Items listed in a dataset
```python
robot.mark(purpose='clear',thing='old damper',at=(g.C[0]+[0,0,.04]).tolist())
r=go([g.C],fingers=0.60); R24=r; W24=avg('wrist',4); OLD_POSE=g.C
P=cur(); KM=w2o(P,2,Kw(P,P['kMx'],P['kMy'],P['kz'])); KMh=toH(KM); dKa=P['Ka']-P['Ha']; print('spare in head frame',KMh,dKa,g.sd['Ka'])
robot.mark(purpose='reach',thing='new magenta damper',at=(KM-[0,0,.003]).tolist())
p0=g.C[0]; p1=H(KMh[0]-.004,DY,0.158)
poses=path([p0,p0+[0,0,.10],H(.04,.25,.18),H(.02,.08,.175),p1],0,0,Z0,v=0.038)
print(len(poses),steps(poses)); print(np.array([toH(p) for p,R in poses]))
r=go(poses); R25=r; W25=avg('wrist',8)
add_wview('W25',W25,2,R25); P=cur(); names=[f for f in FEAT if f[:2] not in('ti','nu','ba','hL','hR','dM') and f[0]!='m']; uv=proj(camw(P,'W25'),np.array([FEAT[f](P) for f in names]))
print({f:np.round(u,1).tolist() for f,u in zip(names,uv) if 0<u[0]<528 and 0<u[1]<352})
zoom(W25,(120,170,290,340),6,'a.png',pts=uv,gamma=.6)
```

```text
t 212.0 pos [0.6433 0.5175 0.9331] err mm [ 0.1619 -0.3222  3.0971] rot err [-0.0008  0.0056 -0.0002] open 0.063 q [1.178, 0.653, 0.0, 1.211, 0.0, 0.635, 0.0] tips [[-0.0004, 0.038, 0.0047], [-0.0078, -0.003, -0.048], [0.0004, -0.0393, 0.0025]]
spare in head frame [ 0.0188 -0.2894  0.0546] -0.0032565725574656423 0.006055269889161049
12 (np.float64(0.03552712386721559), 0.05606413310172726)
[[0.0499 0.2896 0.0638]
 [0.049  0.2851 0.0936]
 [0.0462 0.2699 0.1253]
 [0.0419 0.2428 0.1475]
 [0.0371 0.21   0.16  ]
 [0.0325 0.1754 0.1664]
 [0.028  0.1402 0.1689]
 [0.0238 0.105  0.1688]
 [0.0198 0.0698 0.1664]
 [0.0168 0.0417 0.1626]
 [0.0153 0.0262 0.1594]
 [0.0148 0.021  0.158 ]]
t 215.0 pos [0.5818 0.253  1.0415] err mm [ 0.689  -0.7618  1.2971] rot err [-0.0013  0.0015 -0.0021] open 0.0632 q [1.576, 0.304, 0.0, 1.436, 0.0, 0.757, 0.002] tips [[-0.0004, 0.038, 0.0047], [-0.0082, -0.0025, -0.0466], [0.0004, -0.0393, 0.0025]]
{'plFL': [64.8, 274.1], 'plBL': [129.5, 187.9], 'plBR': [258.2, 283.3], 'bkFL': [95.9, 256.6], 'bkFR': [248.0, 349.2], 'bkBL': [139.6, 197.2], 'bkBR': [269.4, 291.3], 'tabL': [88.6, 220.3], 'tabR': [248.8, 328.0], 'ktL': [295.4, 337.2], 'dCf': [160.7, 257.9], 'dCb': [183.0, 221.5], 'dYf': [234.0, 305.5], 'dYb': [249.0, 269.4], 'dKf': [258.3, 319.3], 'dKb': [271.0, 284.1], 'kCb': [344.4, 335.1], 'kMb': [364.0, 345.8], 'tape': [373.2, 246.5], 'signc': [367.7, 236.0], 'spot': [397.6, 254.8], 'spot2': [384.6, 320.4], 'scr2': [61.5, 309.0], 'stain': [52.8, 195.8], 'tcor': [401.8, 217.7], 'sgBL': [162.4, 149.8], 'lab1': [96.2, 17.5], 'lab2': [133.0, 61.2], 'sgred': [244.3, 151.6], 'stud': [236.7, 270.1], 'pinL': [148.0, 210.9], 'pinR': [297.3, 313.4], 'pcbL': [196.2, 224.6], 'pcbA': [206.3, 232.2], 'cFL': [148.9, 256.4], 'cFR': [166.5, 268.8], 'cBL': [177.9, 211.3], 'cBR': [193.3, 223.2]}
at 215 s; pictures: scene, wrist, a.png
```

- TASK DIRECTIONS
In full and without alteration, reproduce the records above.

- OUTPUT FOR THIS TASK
```python
robot.mark(purpose='clear',thing='old damper',at=(g.C[0]+[0,0,.04]).tolist())
r=go([g.C],fingers=0.60); R24=r; W24=avg('wrist',4); OLD_POSE=g.C
P=cur(); KM=w2o(P,2,Kw(P,P['kMx'],P['kMy'],P['kz'])); KMh=toH(KM); dKa=P['Ka']-P['Ha']; print('spare in head frame',KMh,dKa,g.sd['Ka'])
robot.mark(purpose='reach',thing='new magenta damper',at=(KM-[0,0,.003]).tolist())
p0=g.C[0]; p1=H(KMh[0]-.004,DY,0.158)
poses=path([p0,p0+[0,0,.10],H(.04,.25,.18),H(.02,.08,.175),p1],0,0,Z0,v=0.038)
print(len(poses),steps(poses)); print(np.array([toH(p) for p,R in poses]))
r=go(poses); R25=r; W25=avg('wrist',8)
add_wview('W25',W25,2,R25); P=cur(); names=[f for f in FEAT if f[:2] not in('ti','nu','ba','hL','hR','dM') and f[0]!='m']; uv=proj(camw(P,'W25'),np.array([FEAT[f](P) for f in names]))
print({f:np.round(u,1).tolist() for f,u in zip(names,uv) if 0<u[0]<528 and 0<u[1]<352})
zoom(W25,(120,170,290,340),6,'a.png',pts=uv,gamma=.6)
```

```text
t 212.0 pos [0.6433 0.5175 0.9331] err mm [ 0.1619 -0.3222  3.0971] rot err [-0.0008  0.0056 -0.0002] open 0.063 q [1.178, 0.653, 0.0, 1.211, 0.0, 0.635, 0.0] tips [[-0.0004, 0.038, 0.0047], [-0.0078, -0.003, -0.048], [0.0004, -0.0393, 0.0025]]
spare in head frame [ 0.0188 -0.2894  0.0546] -0.0032565725574656423 0.006055269889161049
12 (np.float64(0.03552712386721559), 0.05606413310172726)
[[0.0499 0.2896 0.0638]
 [0.049  0.2851 0.0936]
 [0.0462 0.2699 0.1253]
 [0.0419 0.2428 0.1475]
 [0.0371 0.21   0.16  ]
 [0.0325 0.1754 0.1664]
 [0.028  0.1402 0.1689]
 [0.0238 0.105  0.1688]
 [0.0198 0.0698 0.1664]
 [0.0168 0.0417 0.1626]
 [0.0153 0.0262 0.1594]
 [0.0148 0.021  0.158 ]]
t 215.0 pos [0.5818 0.253  1.0415] err mm [ 0.689  -0.7618  1.2971] rot err [-0.0013  0.0015 -0.0021] open 0.0632 q [1.576, 0.304, 0.0, 1.436, 0.0, 0.757, 0.002] tips [[-0.0004, 0.038, 0.0047], [-0.0082, -0.0025, -0.0466], [0.0004, -0.0393, 0.0025]]
{'plFL': [64.8, 274.1], 'plBL': [129.5, 187.9], 'plBR': [258.2, 283.3], 'bkFL': [95.9, 256.6], 'bkFR': [248.0, 349.2], 'bkBL': [139.6, 197.2], 'bkBR': [269.4, 291.3], 'tabL': [88.6, 220.3], 'tabR': [248.8, 328.0], 'ktL': [295.4, 337.2], 'dCf': [160.7, 257.9], 'dCb': [183.0, 221.5], 'dYf': [234.0, 305.5], 'dYb': [249.0, 269.4], 'dKf': [258.3, 319.3], 'dKb': [271.0, 284.1], 'kCb': [344.4, 335.1], 'kMb': [364.0, 345.8], 'tape': [373.2, 246.5], 'signc': [367.7, 236.0], 'spot': [397.6, 254.8], 'spot2': [384.6, 320.4], 'scr2': [61.5, 309.0], 'stain': [52.8, 195.8], 'tcor': [401.8, 217.7], 'sgBL': [162.4, 149.8], 'lab1': [96.2, 17.5], 'lab2': [133.0, 61.2], 'sgred': [244.3, 151.6], 'stud': [236.7, 270.1], 'pinL': [148.0, 210.9], 'pinR': [297.3, 313.4], 'pcbL': [196.2, 224.6], 'pcbA': [206.3, 232.2], 'cFL': [148.9, 256.4], 'cFR': [166.5, 268.8], 'cBL': [177.9, 211.3], 'cBR': [193.3, 223.2]}
at 215 s; pictures: scene, wrist, a.png
```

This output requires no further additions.